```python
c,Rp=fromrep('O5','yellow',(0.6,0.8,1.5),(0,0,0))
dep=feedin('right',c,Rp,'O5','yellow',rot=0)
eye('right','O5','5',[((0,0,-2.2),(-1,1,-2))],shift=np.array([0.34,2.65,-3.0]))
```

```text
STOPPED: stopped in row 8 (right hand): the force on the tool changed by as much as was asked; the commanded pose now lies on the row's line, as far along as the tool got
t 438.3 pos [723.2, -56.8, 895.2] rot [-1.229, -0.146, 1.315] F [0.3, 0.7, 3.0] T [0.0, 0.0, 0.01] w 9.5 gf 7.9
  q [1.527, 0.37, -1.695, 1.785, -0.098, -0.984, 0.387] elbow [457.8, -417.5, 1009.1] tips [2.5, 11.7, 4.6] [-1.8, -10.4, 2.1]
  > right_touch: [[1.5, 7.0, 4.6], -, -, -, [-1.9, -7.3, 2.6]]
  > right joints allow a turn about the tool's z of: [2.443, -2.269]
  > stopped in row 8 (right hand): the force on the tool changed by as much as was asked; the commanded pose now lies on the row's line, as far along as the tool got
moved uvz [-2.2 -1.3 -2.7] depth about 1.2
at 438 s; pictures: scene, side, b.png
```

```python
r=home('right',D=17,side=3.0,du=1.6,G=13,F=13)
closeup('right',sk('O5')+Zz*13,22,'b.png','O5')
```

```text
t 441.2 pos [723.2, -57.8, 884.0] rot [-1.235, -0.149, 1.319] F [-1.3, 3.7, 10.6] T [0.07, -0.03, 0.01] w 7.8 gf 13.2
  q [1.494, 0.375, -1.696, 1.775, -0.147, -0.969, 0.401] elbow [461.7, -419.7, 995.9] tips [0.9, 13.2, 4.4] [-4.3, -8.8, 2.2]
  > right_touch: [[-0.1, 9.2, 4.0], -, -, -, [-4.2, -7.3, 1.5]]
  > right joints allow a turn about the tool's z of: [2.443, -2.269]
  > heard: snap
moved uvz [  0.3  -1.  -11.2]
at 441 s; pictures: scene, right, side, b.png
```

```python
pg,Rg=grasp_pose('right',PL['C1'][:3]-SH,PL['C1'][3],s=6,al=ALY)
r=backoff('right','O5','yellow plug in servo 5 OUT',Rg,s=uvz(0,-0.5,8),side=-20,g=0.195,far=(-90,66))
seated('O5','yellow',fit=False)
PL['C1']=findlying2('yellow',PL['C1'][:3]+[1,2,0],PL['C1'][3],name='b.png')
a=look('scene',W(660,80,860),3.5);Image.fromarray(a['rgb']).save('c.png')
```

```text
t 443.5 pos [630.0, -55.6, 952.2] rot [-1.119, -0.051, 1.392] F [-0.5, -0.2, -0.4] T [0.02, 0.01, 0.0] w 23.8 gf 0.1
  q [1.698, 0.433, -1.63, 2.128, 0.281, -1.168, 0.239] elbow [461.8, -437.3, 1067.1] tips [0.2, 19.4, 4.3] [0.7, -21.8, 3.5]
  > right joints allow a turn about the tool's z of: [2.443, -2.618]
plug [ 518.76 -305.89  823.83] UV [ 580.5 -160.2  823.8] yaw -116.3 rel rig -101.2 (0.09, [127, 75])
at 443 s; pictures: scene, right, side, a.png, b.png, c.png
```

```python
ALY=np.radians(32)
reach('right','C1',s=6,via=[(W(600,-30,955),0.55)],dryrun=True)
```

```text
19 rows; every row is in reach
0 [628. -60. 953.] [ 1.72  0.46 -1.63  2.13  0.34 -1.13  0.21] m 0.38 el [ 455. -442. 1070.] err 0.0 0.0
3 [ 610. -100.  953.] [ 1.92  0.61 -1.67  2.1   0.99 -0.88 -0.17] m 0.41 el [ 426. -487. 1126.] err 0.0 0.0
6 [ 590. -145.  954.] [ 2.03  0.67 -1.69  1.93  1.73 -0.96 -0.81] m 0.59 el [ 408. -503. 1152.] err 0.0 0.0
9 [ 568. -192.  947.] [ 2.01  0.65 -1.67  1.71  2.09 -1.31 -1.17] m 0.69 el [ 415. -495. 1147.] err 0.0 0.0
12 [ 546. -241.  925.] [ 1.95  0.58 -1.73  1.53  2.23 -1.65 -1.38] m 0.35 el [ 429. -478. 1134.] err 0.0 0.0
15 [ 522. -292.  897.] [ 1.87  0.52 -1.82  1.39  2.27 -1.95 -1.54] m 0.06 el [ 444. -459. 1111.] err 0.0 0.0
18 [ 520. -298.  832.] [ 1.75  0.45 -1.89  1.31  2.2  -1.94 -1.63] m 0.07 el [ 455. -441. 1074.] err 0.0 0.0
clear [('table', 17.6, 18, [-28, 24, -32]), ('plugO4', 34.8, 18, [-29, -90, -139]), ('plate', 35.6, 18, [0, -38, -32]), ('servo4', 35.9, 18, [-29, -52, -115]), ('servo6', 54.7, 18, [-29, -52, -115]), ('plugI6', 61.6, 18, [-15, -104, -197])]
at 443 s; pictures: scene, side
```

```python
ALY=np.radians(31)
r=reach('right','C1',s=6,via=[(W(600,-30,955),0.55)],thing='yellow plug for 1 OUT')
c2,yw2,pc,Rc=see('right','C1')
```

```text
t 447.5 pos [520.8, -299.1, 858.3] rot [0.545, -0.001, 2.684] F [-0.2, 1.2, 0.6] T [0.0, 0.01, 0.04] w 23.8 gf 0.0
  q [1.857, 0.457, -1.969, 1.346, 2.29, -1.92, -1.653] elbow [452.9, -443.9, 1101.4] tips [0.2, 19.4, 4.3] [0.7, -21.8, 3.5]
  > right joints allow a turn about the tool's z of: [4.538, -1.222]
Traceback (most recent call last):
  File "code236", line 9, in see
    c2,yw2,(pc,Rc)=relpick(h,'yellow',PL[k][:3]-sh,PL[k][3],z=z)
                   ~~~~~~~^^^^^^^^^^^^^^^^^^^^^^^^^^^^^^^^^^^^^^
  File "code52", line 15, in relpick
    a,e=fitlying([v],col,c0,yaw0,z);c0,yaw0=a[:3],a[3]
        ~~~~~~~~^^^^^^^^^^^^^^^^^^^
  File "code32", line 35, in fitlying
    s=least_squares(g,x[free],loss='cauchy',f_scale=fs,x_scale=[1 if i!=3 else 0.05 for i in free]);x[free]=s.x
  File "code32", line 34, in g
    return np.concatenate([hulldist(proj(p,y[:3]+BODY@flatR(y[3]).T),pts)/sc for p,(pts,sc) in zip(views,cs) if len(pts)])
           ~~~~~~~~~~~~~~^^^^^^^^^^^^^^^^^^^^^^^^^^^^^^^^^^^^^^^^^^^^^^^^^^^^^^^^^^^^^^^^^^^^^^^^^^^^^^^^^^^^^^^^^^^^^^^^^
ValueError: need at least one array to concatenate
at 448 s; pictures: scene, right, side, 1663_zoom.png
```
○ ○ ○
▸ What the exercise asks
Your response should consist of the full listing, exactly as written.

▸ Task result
```python
c,Rp=fromrep('O5','yellow',(0.6,0.8,1.5),(0,0,0))
dep=feedin('right',c,Rp,'O5','yellow',rot=0)
eye('right','O5','5',[((0,0,-2.2),(-1,1,-2))],shift=np.array([0.34,2.65,-3.0]))
```

```text
STOPPED: stopped in row 8 (right hand): the force on the tool changed by as much as was asked; the commanded pose now lies on the row's line, as far along as the tool got
t 438.3 pos [723.2, -56.8, 895.2] rot [-1.229, -0.146, 1.315] F [0.3, 0.7, 3.0] T [0.0, 0.0, 0.01] w 9.5 gf 7.9
  q [1.527, 0.37, -1.695, 1.785, -0.098, -0.984, 0.387] elbow [457.8, -417.5, 1009.1] tips [2.5, 11.7, 4.6] [-1.8, -10.4, 2.1]
  > right_touch: [[1.5, 7.0, 4.6], -, -, -, [-1.9, -7.3, 2.6]]
  > right joints allow a turn about the tool's z of: [2.443, -2.269]
  > stopped in row 8 (right hand): the force on the tool changed by as much as was asked; the commanded pose now lies on the row's line, as far along as the tool got
moved uvz [-2.2 -1.3 -2.7] depth about 1.2
at 438 s; pictures: scene, side, b.png
```

```python
r=home('right',D=17,side=3.0,du=1.6,G=13,F=13)
closeup('right',sk('O5')+Zz*13,22,'b.png','O5')
```

```text
t 441.2 pos [723.2, -57.8, 884.0] rot [-1.235, -0.149, 1.319] F [-1.3, 3.7, 10.6] T [0.07, -0.03, 0.01] w 7.8 gf 13.2
  q [1.494, 0.375, -1.696, 1.775, -0.147, -0.969, 0.401] elbow [461.7, -419.7, 995.9] tips [0.9, 13.2, 4.4] [-4.3, -8.8, 2.2]
  > right_touch: [[-0.1, 9.2, 4.0], -, -, -, [-4.2, -7.3, 1.5]]
  > right joints allow a turn about the tool's z of: [2.443, -2.269]
  > heard: snap
moved uvz [  0.3  -1.  -11.2]
at 441 s; pictures: scene, right, side, b.png
```

```python
pg,Rg=grasp_pose('right',PL['C1'][:3]-SH,PL['C1'][3],s=6,al=ALY)
r=backoff('right','O5','yellow plug in servo 5 OUT',Rg,s=uvz(0,-0.5,8),side=-20,g=0.195,far=(-90,66))
seated('O5','yellow',fit=False)
PL['C1']=findlying2('yellow',PL['C1'][:3]+[1,2,0],PL['C1'][3],name='b.png')
a=look('scene',W(660,80,860),3.5);Image.fromarray(a['rgb']).save('c.png')
```

```text
t 443.5 pos [630.0, -55.6, 952.2] rot [-1.119, -0.051, 1.392] F [-0.5, -0.2, -0.4] T [0.02, 0.01, 0.0] w 23.8 gf 0.1
  q [1.698, 0.433, -1.63, 2.128, 0.281, -1.168, 0.239] elbow [461.8, -437.3, 1067.1] tips [0.2, 19.4, 4.3] [0.7, -21.8, 3.5]
  > right joints allow a turn about the tool's z of: [2.443, -2.618]
plug [ 518.76 -305.89  823.83] UV [ 580.5 -160.2  823.8] yaw -116.3 rel rig -101.2 (0.09, [127, 75])
at 443 s; pictures: scene, right, side, a.png, b.png, c.png
```

```python
ALY=np.radians(32)
reach('right','C1',s=6,via=[(W(600,-30,955),0.55)],dryrun=True)
```

```text
19 rows; every row is in reach
0 [628. -60. 953.] [ 1.72  0.46 -1.63  2.13  0.34 -1.13  0.21] m 0.38 el [ 455. -442. 1070.] err 0.0 0.0
3 [ 610. -100.  953.] [ 1.92  0.61 -1.67  2.1   0.99 -0.88 -0.17] m 0.41 el [ 426. -487. 1126.] err 0.0 0.0
6 [ 590. -145.  954.] [ 2.03  0.67 -1.69  1.93  1.73 -0.96 -0.81] m 0.59 el [ 408. -503. 1152.] err 0.0 0.0
9 [ 568. -192.  947.] [ 2.01  0.65 -1.67  1.71  2.09 -1.31 -1.17] m 0.69 el [ 415. -495. 1147.] err 0.0 0.0
12 [ 546. -241.  925.] [ 1.95  0.58 -1.73  1.53  2.23 -1.65 -1.38] m 0.35 el [ 429. -478. 1134.] err 0.0 0.0
15 [ 522. -292.  897.] [ 1.87  0.52 -1.82  1.39  2.27 -1.95 -1.54] m 0.06 el [ 444. -459. 1111.] err 0.0 0.0
18 [ 520. -298.  832.] [ 1.75  0.45 -1.89  1.31  2.2  -1.94 -1.63] m 0.07 el [ 455. -441. 1074.] err 0.0 0.0
clear [('table', 17.6, 18, [-28, 24, -32]), ('plugO4', 34.8, 18, [-29, -90, -139]), ('plate', 35.6, 18, [0, -38, -32]), ('servo4', 35.9, 18, [-29, -52, -115]), ('servo6', 54.7, 18, [-29, -52, -115]), ('plugI6', 61.6, 18, [-15, -104, -197])]
at 443 s; pictures: scene, side
```

```python
ALY=np.radians(31)
r=reach('right','C1',s=6,via=[(W(600,-30,955),0.55)],thing='yellow plug for 1 OUT')
c2,yw2,pc,Rc=see('right','C1')
```

```text
t 447.5 pos [520.8, -299.1, 858.3] rot [0.545, -0.001, 2.684] F [-0.2, 1.2, 0.6] T [0.0, 0.01, 0.04] w 23.8 gf 0.0
  q [1.857, 0.457, -1.969, 1.346, 2.29, -1.92, -1.653] elbow [452.9, -443.9, 1101.4] tips [0.2, 19.4, 4.3] [0.7, -21.8, 3.5]
  > right joints allow a turn about the tool's z of: [4.538, -1.222]
Traceback (most recent call last):
  File "code236", line 9, in see
    c2,yw2,(pc,Rc)=relpick(h,'yellow',PL[k][:3]-sh,PL[k][3],z=z)
                   ~~~~~~~^^^^^^^^^^^^^^^^^^^^^^^^^^^^^^^^^^^^^^
  File "code52", line 15, in relpick
    a,e=fitlying([v],col,c0,yaw0,z);c0,yaw0=a[:3],a[3]
        ~~~~~~~~^^^^^^^^^^^^^^^^^^^
  File "code32", line 35, in fitlying
    s=least_squares(g,x[free],loss='cauchy',f_scale=fs,x_scale=[1 if i!=3 else 0.05 for i in free]);x[free]=s.x
  File "code32", line 34, in g
    return np.concatenate([hulldist(proj(p,y[:3]+BODY@flatR(y[3]).T),pts)/sc for p,(pts,sc) in zip(views,cs) if len(pts)])
           ~~~~~~~~~~~~~~^^^^^^^^^^^^^^^^^^^^^^^^^^^^^^^^^^^^^^^^^^^^^^^^^^^^^^^^^^^^^^^^^^^^^^^^^^^^^^^^^^^^^^^^^^^^^^^^^
ValueError: need at least one array to concatenate
at 448 s; pictures: scene, right, side, 1663_zoom.png
```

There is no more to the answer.